Новорожденный кричать отказывался. Суровая акушерка озабоченно шлепнула по узкой мокрой спинке, в ответ младенец уставился на нее так, что та охнула, чуть не выронив ценную ношу. Шустрый доктор помог поймать малыша, шепнув сквозь повязку: "Бл..дура!" Новорожденный вращал еще потусторонними глазами. Свекольное личико, помятое вследствие тяжелого перелета, выражало крайнее изумление: "К чему все это? Зачем яркий свет, стены и женщина, что прижимает его к потной рубахе?" Когда в палате та самая женщина пыталась пристроить его к груди, младенец, игнорируя попытки, упорно продолжал изучать потолок и, до мельчайших подробностей, пестрое, в паутинке полопавшихся сосудов, лицо родительницы. Словно искал что-то более важное, чем потолок и лицо. Не найдя, зашелся обиженным писклявым криком. На предлагаемый сосок пялился с отвращением, и лишь после долгих уговоров изголодавшегося желудка, нехотя принялся за работу.

Дома родители осмотрели первенца и заподозрили, что в нем явно чего-то не хватает. Наверняка, их надули в роддоме и подсунули брак. Новообращенный папаша притащил анатомический атлас. Сверяясь по атласу, как по карте местности, родители произвели досмотр. Две ручонки со сжатыми кулачками, две ножки, розовые пятки, пухлый живот с зеленым пупком, намек на будущую шею, чуть вытянутая голова с забавным пушком на темечке, два удивленных глаза, нос и рот. С особой тщательностью родитель оглядел еще некоторые прилагающиеся к мальчику детали и пришел к выводу, что их не надули и все в порядке. Атлас отправился на полку. Но в ребенке все же явно чего-то не хватало. Похоже, что и сам он был такого мнения. Серьезно кряхтел в кроватке с голубыми мишками, пытаясь вспомнить, что же он забыл получить там, в небытии?…

Вскоре продвинутые родители привыкли к некоторым странностям первенца и нарекли ребеночка диковинным именем Он. Другие имена к нему просто не прилипали. Малыш Он рос тщедушным и болезненным, поминутно подхватывая то пневмонию, то отит. Мамаша, не жалея средств, приглашала к болящему светил. Светила, шевеля усами и глубинными карманами, склонялись над хрипящим малышом и огорченно разводили тщательно вымытыми руками. Но вопреки прогнозам, мальчонка каждый раз выживал. Мамаша, как водится, в болезнях сына винила себя и в порыве родительских чувств раскрывала ему душные объятия. Нехотя отрываясь от грузовика с солдатиками, которых он беспрестанно то расставлял, то сваливал в кучу, мальчик подходил к матери, чмокал в щечку и тут же возвращался к своим занятиям, давая понять, что лимит любви на сегодня исчерпан.

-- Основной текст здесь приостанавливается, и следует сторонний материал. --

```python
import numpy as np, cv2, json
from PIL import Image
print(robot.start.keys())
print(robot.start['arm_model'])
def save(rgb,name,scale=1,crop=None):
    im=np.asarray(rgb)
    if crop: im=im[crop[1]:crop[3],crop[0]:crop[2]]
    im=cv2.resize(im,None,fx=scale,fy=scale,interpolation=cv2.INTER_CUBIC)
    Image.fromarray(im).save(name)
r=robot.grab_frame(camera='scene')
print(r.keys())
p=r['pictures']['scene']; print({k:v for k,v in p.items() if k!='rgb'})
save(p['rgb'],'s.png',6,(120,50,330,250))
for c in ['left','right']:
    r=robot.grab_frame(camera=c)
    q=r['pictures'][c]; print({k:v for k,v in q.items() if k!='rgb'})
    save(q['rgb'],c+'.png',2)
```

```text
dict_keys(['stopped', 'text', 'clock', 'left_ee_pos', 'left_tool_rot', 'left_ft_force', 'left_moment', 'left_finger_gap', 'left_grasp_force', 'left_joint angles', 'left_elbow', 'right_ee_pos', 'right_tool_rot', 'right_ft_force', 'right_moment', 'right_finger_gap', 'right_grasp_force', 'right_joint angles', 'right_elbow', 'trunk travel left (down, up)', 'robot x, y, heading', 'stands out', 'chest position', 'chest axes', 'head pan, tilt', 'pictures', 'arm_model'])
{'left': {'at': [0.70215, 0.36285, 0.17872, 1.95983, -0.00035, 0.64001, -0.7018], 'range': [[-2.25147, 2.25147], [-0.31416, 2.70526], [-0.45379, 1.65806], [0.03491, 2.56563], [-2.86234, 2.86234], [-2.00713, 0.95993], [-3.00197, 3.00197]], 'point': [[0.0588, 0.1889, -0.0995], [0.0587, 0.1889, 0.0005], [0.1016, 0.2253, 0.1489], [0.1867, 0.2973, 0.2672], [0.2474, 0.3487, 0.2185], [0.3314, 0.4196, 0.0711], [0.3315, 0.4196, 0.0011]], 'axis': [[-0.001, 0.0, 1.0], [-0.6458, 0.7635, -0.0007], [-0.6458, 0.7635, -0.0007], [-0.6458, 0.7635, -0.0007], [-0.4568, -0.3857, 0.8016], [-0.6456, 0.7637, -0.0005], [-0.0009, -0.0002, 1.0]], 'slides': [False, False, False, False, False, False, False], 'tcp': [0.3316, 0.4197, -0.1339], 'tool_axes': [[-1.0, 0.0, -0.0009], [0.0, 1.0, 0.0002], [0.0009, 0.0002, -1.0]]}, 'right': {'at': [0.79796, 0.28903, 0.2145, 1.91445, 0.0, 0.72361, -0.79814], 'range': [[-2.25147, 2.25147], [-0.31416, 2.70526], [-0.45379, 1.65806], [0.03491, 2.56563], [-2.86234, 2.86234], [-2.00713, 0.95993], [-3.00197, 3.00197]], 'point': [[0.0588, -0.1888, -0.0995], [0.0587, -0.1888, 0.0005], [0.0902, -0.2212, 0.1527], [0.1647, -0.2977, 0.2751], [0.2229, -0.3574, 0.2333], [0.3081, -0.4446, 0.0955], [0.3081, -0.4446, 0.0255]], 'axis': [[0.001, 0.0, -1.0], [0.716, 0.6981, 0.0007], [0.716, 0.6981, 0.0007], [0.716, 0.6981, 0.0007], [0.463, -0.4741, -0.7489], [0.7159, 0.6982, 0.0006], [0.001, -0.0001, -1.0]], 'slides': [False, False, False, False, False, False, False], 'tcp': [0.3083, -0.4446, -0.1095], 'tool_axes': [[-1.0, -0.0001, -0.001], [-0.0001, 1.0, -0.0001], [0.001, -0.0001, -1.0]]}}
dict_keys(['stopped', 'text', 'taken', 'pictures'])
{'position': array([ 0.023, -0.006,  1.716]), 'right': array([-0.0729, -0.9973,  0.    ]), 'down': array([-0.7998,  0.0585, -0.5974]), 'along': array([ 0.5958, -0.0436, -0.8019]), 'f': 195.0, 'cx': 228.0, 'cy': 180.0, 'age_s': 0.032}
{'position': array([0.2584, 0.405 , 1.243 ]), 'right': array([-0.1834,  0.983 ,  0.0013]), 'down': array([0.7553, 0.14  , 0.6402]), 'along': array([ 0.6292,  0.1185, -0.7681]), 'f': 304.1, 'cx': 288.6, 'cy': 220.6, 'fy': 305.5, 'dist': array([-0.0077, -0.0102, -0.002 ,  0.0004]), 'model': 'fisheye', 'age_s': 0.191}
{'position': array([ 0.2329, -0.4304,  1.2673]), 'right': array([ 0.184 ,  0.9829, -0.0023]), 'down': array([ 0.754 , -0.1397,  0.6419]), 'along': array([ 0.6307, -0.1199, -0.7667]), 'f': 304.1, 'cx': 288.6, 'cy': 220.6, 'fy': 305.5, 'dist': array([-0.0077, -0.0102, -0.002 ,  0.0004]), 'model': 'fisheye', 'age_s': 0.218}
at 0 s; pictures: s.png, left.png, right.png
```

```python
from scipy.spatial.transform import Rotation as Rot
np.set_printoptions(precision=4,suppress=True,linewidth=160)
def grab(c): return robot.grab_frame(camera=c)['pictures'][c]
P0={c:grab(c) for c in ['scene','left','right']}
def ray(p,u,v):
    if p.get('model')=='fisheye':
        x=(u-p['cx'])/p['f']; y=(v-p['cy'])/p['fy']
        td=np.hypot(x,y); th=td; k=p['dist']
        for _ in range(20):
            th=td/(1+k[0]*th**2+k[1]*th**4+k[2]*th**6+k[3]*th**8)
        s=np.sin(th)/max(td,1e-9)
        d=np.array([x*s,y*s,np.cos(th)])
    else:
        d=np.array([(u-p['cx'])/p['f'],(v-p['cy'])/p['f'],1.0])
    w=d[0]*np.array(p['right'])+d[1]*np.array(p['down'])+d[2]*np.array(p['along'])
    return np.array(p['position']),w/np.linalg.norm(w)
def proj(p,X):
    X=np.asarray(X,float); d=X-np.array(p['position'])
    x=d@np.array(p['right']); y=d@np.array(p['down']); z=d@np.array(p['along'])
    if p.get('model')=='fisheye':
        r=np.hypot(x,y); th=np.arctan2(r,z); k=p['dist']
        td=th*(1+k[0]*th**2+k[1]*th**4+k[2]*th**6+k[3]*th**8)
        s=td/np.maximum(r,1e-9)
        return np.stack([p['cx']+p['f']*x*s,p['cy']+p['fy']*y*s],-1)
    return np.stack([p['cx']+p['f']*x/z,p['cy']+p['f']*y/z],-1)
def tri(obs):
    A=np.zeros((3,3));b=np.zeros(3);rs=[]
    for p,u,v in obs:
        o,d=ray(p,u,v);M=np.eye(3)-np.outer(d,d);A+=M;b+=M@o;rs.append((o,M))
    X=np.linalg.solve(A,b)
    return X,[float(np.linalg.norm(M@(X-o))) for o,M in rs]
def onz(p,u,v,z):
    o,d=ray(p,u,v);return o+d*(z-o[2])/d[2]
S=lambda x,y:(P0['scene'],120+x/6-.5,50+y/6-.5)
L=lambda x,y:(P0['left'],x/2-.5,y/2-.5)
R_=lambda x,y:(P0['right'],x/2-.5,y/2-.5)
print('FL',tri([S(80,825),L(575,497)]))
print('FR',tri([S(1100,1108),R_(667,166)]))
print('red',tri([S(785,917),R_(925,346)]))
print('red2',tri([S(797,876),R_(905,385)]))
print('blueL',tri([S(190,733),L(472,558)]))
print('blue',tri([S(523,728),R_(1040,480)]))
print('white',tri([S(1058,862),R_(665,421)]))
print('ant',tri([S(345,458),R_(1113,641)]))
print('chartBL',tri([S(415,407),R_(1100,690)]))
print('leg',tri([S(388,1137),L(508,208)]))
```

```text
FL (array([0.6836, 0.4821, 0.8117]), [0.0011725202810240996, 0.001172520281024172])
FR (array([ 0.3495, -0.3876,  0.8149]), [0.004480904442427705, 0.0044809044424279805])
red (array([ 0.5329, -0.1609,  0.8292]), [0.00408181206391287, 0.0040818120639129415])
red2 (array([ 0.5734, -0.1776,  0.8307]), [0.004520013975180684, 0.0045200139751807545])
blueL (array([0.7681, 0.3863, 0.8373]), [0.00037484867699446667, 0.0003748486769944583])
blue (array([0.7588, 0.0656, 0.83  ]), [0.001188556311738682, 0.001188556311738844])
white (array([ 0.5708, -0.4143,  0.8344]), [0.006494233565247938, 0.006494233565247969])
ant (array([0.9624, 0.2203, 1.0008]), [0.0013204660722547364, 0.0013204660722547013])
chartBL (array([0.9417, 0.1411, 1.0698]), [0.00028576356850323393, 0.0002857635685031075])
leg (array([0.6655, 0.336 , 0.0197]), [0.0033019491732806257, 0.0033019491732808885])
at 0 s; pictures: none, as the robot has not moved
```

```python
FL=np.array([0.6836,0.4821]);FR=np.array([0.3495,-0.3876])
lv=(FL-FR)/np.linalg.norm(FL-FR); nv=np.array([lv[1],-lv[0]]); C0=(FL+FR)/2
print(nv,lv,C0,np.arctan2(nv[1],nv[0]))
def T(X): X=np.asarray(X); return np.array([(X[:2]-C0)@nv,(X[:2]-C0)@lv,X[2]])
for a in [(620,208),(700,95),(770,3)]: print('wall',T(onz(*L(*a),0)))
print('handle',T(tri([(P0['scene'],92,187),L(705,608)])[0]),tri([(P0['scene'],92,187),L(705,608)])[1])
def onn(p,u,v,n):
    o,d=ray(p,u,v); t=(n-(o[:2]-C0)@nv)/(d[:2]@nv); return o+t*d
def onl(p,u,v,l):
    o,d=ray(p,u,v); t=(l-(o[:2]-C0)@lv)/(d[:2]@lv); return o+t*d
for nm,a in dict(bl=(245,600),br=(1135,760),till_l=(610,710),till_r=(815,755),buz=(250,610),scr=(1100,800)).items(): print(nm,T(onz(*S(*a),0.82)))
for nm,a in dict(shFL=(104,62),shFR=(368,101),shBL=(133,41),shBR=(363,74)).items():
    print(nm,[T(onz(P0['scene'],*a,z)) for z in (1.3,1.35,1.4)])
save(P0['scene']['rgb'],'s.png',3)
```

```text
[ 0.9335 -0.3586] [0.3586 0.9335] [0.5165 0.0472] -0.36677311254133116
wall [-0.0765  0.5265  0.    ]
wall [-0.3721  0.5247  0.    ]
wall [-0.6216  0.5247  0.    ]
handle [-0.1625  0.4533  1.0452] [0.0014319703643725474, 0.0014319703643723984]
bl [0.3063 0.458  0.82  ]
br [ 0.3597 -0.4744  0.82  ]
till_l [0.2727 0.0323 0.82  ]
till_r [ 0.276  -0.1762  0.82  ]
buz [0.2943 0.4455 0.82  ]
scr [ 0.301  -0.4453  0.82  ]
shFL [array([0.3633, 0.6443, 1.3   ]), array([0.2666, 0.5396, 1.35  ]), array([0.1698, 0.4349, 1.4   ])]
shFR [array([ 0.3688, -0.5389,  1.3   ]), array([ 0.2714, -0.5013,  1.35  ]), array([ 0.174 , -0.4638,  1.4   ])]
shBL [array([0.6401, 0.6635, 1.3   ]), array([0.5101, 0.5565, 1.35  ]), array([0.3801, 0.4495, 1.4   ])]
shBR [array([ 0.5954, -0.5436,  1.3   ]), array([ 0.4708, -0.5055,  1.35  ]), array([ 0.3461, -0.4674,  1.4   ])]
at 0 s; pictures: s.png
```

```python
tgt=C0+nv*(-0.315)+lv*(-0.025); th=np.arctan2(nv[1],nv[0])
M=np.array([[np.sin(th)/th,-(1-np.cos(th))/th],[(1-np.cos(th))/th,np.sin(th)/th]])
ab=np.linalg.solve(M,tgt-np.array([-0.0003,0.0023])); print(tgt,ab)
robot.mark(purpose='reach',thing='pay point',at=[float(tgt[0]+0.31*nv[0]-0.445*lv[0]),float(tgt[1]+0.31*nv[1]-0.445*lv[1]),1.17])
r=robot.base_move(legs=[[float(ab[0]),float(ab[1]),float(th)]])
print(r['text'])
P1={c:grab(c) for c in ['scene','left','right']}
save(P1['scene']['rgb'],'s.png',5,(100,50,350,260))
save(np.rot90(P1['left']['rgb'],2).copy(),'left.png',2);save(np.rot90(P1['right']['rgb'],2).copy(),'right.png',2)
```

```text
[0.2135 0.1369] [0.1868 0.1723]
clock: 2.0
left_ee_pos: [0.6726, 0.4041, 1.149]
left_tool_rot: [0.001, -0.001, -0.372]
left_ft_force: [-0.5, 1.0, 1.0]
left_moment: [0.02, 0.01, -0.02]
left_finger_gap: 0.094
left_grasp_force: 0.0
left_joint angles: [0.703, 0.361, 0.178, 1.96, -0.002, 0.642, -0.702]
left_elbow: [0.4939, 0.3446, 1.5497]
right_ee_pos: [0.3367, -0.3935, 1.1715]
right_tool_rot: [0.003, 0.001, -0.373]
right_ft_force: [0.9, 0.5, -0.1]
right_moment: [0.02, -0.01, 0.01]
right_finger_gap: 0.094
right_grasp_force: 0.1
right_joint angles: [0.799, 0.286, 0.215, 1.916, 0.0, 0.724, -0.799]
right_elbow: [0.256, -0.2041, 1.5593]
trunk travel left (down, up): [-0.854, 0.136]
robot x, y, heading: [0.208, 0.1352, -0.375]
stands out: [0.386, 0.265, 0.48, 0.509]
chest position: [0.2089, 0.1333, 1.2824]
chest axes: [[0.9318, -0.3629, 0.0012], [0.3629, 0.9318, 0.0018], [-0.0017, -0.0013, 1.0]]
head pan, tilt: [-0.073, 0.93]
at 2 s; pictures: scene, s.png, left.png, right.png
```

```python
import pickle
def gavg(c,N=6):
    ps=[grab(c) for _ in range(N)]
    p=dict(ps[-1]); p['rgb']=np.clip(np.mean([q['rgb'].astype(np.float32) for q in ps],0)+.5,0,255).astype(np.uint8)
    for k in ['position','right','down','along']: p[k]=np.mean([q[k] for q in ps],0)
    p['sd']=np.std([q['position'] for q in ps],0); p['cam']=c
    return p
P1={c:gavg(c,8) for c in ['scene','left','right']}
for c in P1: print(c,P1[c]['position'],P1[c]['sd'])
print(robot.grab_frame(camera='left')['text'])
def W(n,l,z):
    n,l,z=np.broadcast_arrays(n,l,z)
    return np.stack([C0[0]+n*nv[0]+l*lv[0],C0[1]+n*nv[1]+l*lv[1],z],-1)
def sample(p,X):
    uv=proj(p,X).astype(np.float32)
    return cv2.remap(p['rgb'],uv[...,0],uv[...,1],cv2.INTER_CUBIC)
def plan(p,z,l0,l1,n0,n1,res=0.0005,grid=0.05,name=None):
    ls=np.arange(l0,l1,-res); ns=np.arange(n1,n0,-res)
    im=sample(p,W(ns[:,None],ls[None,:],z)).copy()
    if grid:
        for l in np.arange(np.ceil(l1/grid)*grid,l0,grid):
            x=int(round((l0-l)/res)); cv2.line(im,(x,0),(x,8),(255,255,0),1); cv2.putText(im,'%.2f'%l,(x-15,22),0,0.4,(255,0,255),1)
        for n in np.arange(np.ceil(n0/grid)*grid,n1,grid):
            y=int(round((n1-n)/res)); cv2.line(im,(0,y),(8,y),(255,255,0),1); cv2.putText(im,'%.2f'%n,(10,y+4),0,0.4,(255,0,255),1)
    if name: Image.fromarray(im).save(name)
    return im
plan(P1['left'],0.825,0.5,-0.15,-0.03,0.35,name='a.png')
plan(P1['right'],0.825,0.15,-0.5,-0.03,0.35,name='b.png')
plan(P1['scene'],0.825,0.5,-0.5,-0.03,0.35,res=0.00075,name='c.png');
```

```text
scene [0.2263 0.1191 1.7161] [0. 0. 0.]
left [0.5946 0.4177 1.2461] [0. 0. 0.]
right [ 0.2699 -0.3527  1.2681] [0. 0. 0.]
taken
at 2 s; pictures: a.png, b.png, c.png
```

В детском саду, избегая сопливого общества сверстников, подолгу сиживал на горшке, в глубокой задумчивости, морща от напряжения лоб. Как-то набожная нянечка погладила Она по голове и пожалела: "И в чем только душа держится!" "А душа это как?"- полюбопытствовал Он. На что нянечка с готовностью выложила сидящему на горшке всю накопившуюся за пятьдесят лет информацию о божественной природе души. Вечером Он поинтересовался у родителей, есть ли у него душа.

- Вот, не хватало еще в нашей семейке попов, - пробурчал папаша атеист.

Мамаша не была столь категорична:

- Конечно, есть, зайчик, и у тебя, и у меня, и у папы!

- А у рыбки? - не унимался Он.

- И у рыбки, - обняла его родительница и на следующий день купила превосходную детскую библию с глянцевыми картинками. Но Ону было не до библий. Мальчик разглядывал лежащие на ладони трупики гуппий, умерших по непонятной причине в тот день. Сосредоточенно ковырял их розовым ногтем, словно пытаясь заглянуть внутрь.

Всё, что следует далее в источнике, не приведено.